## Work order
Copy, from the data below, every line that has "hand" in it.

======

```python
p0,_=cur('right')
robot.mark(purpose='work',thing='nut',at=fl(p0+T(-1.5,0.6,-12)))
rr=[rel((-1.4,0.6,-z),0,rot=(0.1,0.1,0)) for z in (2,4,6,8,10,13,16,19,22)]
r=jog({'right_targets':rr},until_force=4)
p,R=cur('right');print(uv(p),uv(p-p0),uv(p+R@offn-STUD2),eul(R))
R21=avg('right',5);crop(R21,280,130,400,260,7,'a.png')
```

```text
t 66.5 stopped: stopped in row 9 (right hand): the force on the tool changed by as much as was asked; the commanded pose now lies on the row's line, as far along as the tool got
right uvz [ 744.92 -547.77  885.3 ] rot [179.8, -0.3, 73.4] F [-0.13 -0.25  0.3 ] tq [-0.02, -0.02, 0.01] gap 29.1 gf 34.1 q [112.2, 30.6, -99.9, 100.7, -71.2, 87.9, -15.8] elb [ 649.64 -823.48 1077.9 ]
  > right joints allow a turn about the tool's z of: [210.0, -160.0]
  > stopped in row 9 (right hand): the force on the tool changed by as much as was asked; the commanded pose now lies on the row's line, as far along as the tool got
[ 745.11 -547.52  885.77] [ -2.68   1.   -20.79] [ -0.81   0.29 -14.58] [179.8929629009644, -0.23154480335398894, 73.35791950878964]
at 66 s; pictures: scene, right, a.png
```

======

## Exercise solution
t 66.5 stopped: stopped in row 9 (right hand): the force on the tool changed by as much as was asked; the commanded pose now lies on the row's line, as far along as the tool got
  > stopped in row 9 (right hand): the force on the tool changed by as much as was asked; the commanded pose now lies on the row's line, as far along as the tool got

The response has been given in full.